Wednesday, November 5, 2008

Not So Fast...

This morning, all over the world, people are celebrating and with good cause. I think we all deserve a day off (like the nation of Kenya...good for them) or maybe even a couple days to rest and collect ourselves while the final counts are done (and the recounts...Go Franken!) However, the election of Barack Obama is not the end, it is the means to the end. This is an historic moment, but it’s just a first step in changing the world for the better. We can’t let our guard down for a moment, because last night while history broke down one wall, it put up a security fence.

You see, while we were electing our first non-white President - finally living up to the full promise of our Declaration of Independence, abolition, and the civil rights movement - 4 states were turning their attention to one of the last socially condoned forms of discrimination.

In Arkansas, they passed a ban on gay adoption. These are many of the same people who also want to ban all abortion, which means more children being born to parents who don’t want them. If they had their way, there’d be even more kids being put up for adoption, but they also want to eliminate a huge pool of people who can’t have children of their own, so want to give all of their love and attention to an adopted child. Anytime someone talks about how children do better with a mother and a father, I just have to roll my eyes. Straight people don’t have to pass any test to become parents, and in my life I’ve met a lot of people and most of their parents were highly flawed in one way or another. Honestly, gay people couldn’t do a worse job than us, and at least they would be specifically choosing to be parents and not just stumbling into it. Also, they would know that every action they made was being scrutinized, and would probably be better parents.

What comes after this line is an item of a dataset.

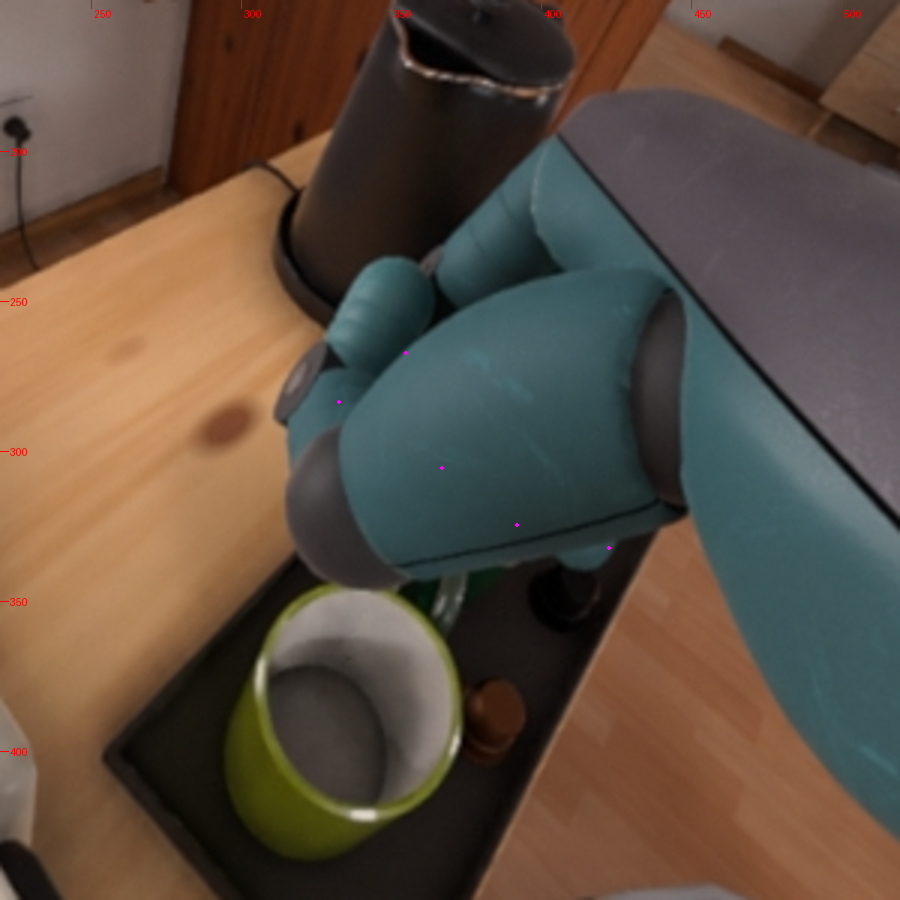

Arizona, Florida, and California went a step farther. As much as I disagree with the people of Arkansas, it’s one thing to want to keep children in a certain environment, and quite another to reach right into people’s homes where they aren’t influencing anyone else and telling them what they can and can’t do. If tomorrow a constitutional amendment was passed banning all marriage, what do you think people would do? Many would riot, certainly. Some wouldn’t care. Overall though, they would continue to live their lives they way they always had. They’d meet, fall in love, move in together, maybe have children and open a joint checking account. The reason is because marriage as an institution is cultural, not merely legal. So gay people are still going to be gay, still going to fall in love, still going to pair up and have lives together. So all this amendment does, and this is the sinister part, is deny them legal rights and protections. Marriage is a legal, binding contract that provides many benefits, and can even provide financial incentives come tax season. These amendments deny those same benefits to people who want to get married, but who aren’t biologically attracted to the opposite sex. They can’t help that, and yet people in three states think they should either lie to themselves and others or forfeit their rights.

Next time someone talks about crazy, liberal California, remind them about this vote. And next time you think about how happy you are that the Presidency has finally broken that racial barrier, remember that in Florida, a state where gay marriage was already illegal, they decided to beat that dead horse with a constitutional amendment. Long ago we abolished discrimination based on race in our laws, but it took a long time for that to change in practice. There are still many barriers to freedom to be broken down. Last night we had one, but we have to keep going. It may be a Sisyphusian struggle, but we can’t stop trying to get that boulder to the top of the hill, because when we stop for even a moment, it rolls back down.